I am a young Lakota woman, and like many young ladies, I had a child at a very young age. I am 20 years old now, and I have two children.

Two beautiful little boys. I am at a point in my life where I'm not sure what I'm suppose to be doing, or if what I am doing is right. I guess I should start where all the loss and misunderstanding started.

When I was pregnant with my first child, my beloved grandfather died. It was really hard on me being 8 months pregnant, and on the night after his funeral, I gave birth to my little boy.

From that point on I wasn't sure how or what I was supposed to be doing. I guess you could say he was the family, as well as my, backbone!

That's been three years now, and it's still hard for me to understand why he left us so soon.

I also blamed his wife, and her kids from a former relationship. My grandfather had two daughters, who are grown up, one of whom is my mother.

When he was in this relationship with this woman, whom we aren't very fond of, they had a son. After he died, his son seemed to be very lost, and it seemed as though all his mother wanted him for was his money. She has had health problems, and in my personal thoughts, don't seem to care much about him, her son, nor herself.

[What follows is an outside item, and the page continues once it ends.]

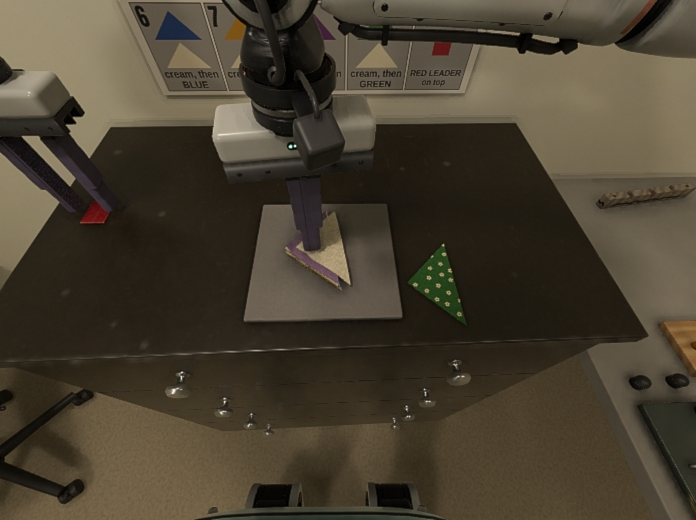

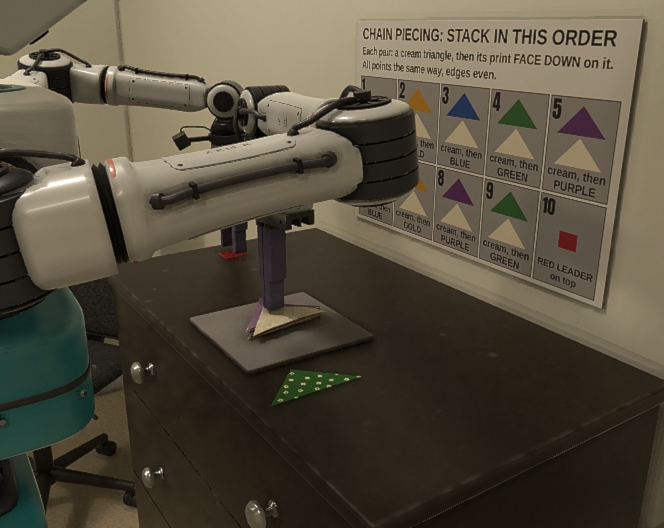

Now, the son my grandfather had with this woman is 10, and he had nowhere to go so I took him in and gave him a place to live. I've bought him everything from clothes to food to games.

But I'm not sure if this is right, or this is the best thing for him.

I guess I need a little guidance from my grandfather. I need to know if he thinks I'm doing the right/ best thing for his son, and if I'm not, what I need to do, because right now I'm very lost, and could really use his advice.

I need to know that he's around me and making sure I am not giving his son the wrong care. Please help me, Anna!

Lost Young Mother

Dear Lost Young Mother:

Before I ask the Spirit of your grandfather what he has to say, I would like to offer this information to you, to help you resolve your anger and confusion around his death. Each person, before we are born, has a sort-of meeting with the Creator, and all the family members that will be alive and touching the lives of each other.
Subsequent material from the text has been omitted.